After years of half-baked demos and cloud-only solutions, we finally have a Text-to-SQL framework that delivers on all fronts: Vanna AI 2.0. It’s open-source (MIT license), works with local LLMs via Ollama, connects to virtually any database, and includes a production-ready web interface out of the box.
Why This Matters
Every data team has the same bottleneck: business stakeholders need answers, but they can’t write SQL. They file tickets. Analysts queue requests. Reports take days. Text-to-SQL promises to change this — ask a question in plain English, get SQL that runs against your database.
The problem? Most solutions either require sending your data to cloud APIs (privacy nightmare) or have such poor accuracy they’re useless in production. Vanna 2.0 solves both.
What Makes Vanna Different
1. True Local LLM Support
Vanna works with any LLM — including local models via Ollama. This means your data never leaves your infrastructure:
from vanna.integrations.ollama import OllamaLlmService
llm = OllamaLlmService(model="llama3.2") # or codellama, mistral, etc.

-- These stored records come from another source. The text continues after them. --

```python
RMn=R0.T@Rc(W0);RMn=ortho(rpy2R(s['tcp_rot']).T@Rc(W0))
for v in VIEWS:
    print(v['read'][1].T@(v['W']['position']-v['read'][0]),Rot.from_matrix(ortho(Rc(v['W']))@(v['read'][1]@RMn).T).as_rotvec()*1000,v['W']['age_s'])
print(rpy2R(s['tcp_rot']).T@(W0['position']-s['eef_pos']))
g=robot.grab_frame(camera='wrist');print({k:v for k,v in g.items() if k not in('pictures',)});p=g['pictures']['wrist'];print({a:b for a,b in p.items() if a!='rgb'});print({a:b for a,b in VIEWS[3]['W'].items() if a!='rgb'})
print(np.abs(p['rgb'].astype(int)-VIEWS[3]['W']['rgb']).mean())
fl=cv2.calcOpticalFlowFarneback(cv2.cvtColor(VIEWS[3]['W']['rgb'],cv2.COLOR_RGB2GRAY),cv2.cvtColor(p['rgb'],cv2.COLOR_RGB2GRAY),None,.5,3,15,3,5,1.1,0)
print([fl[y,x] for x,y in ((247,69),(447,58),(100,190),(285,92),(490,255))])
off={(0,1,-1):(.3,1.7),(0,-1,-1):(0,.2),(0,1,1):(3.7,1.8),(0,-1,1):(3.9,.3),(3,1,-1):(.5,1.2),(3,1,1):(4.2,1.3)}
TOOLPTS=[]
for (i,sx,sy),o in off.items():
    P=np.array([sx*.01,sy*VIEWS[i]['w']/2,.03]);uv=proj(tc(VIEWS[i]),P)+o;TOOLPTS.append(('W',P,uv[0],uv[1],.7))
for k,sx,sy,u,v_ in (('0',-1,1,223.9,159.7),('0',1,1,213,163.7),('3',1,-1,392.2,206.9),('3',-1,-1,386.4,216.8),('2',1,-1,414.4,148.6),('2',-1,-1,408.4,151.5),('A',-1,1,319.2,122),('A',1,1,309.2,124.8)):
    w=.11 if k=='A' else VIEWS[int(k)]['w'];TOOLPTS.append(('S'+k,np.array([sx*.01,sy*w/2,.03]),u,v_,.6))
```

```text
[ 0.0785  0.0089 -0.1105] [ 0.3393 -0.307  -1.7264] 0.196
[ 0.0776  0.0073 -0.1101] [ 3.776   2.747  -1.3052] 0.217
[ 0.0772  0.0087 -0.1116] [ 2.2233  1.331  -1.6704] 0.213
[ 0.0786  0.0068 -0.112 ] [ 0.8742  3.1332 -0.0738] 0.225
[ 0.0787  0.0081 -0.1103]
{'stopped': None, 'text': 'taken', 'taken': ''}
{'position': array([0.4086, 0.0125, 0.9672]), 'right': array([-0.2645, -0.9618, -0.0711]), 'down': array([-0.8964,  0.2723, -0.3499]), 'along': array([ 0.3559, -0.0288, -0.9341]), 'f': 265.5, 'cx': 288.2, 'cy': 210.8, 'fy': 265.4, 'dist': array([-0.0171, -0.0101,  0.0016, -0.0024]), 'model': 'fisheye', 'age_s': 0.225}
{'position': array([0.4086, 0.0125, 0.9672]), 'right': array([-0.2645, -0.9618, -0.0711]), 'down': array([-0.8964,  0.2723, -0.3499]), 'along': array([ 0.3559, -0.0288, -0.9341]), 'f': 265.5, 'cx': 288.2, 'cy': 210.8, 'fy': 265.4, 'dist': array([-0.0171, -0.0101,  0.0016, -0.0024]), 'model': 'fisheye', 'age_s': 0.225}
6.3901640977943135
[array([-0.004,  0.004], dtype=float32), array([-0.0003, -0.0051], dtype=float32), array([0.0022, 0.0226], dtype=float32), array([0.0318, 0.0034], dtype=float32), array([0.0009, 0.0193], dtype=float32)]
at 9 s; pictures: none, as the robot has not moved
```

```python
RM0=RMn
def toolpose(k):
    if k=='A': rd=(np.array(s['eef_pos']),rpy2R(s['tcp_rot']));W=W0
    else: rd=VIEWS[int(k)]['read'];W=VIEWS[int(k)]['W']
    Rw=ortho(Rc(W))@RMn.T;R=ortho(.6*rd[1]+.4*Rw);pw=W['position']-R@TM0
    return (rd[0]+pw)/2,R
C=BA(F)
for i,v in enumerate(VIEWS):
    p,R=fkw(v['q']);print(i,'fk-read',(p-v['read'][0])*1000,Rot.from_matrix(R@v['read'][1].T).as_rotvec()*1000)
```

Want better SQL-specific performance? Pair it with SQLCoder, Defog’s open-source model that outperforms GPT-4 on text-to-SQL benchmarks. SQLCoder-7b-2 achieves 91.4% accuracy on complex ratio queries where GPT-4 scores 80%.
2. Works With Any Database
Postgres, MySQL, SQLite, Snowflake, BigQuery, Oracle, DuckDB, ClickHouse — Vanna connects to them all. The framework abstracts database connections so you can swap backends without changing your application code:
from vanna.integrations.postgres import PostgresRunner
from vanna.integrations.sqlite import SqliteRunner
# Switch between databases with one line
sql_runner = PostgresRunner(connection_string="postgresql://...")
# or
sql_runner = SqliteRunner("./local.db")
3. Production-Ready Web UI
Unlike research projects that dump you into notebooks, Vanna 2.0 ships with a pre-built <vanna-chat> web component. Drop it into any page:
<script src="https://img.vanna.ai/vanna-components.js"></script>
<vanna-chat
sse-endpoint="https://your-api.com/chat"
theme="dark">
</vanna-chat>
The UI streams responses in real-time — not just text, but interactive data tables and Plotly charts. It works on mobile, supports dark/light themes, and integrates with React, Vue, or plain HTML.
4. Enterprise Security Built-In
This is where Vanna 2.0 really shines. User identity flows through the entire system:
- Row-level security: Queries automatically filtered by user permissions
- Audit logs: Every query tracked per user for compliance
- Rate limiting: Per-user quotas via lifecycle hooks
- Your auth system: Bring your own cookies, JWTs, or OAuth tokens
class MyUserResolver(UserResolver):
async def resolve_user(self, request_context: RequestContext) -> User:
token = request_context.get_header('Authorization')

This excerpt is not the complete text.